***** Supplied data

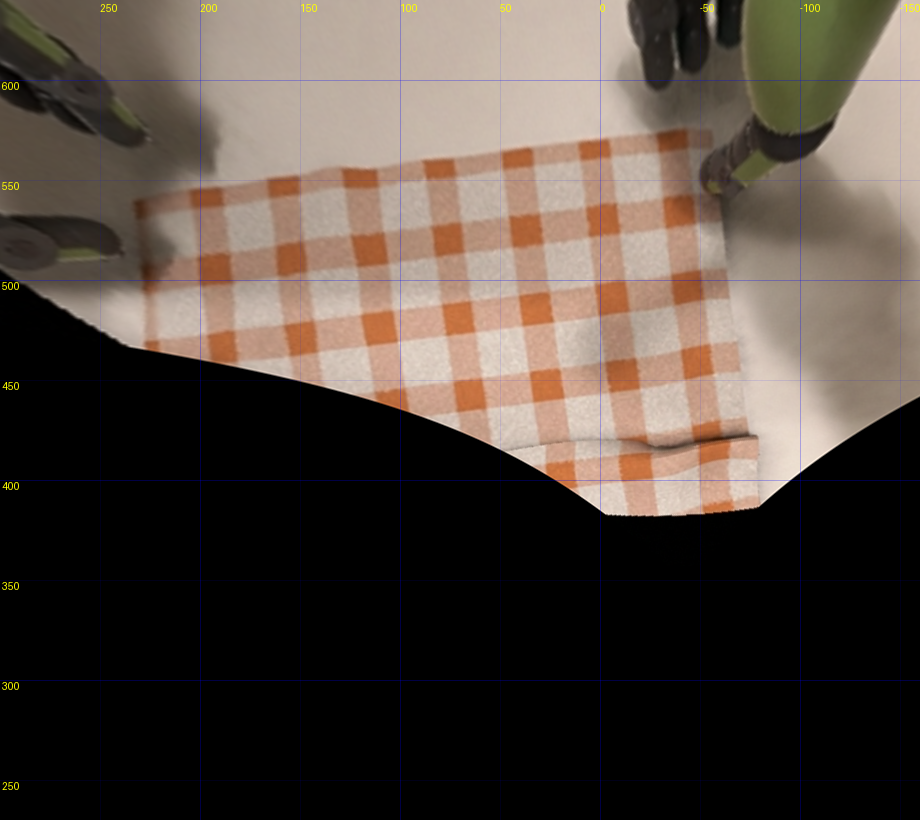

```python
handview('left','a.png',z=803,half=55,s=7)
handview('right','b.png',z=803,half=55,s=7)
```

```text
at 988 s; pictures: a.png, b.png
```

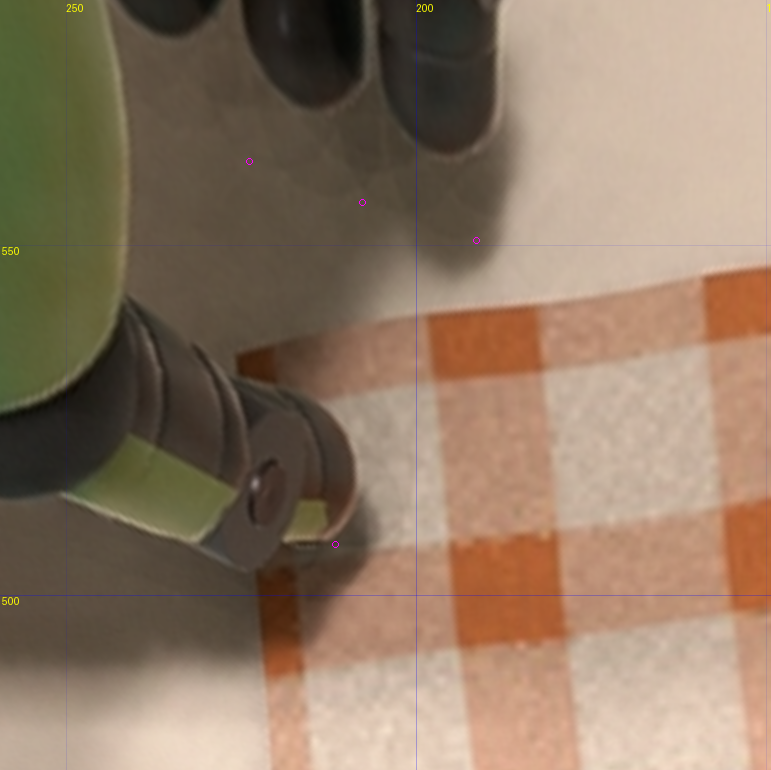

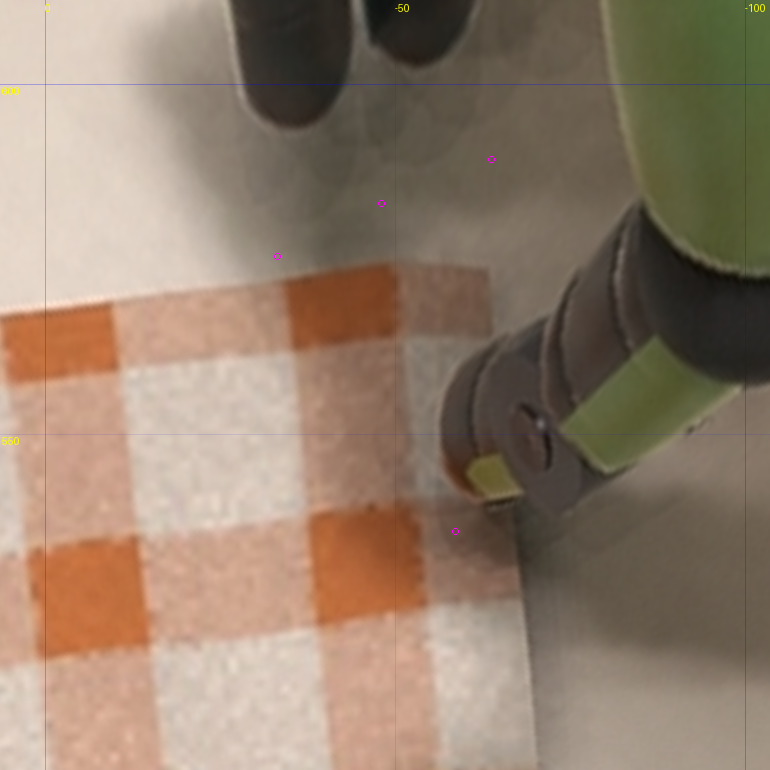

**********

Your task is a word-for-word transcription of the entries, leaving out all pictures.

```python
handview('left','a.png',z=803,half=55,s=7)
handview('right','b.png',z=803,half=55,s=7)
```

```text
at 988 s; pictures: a.png, b.png
```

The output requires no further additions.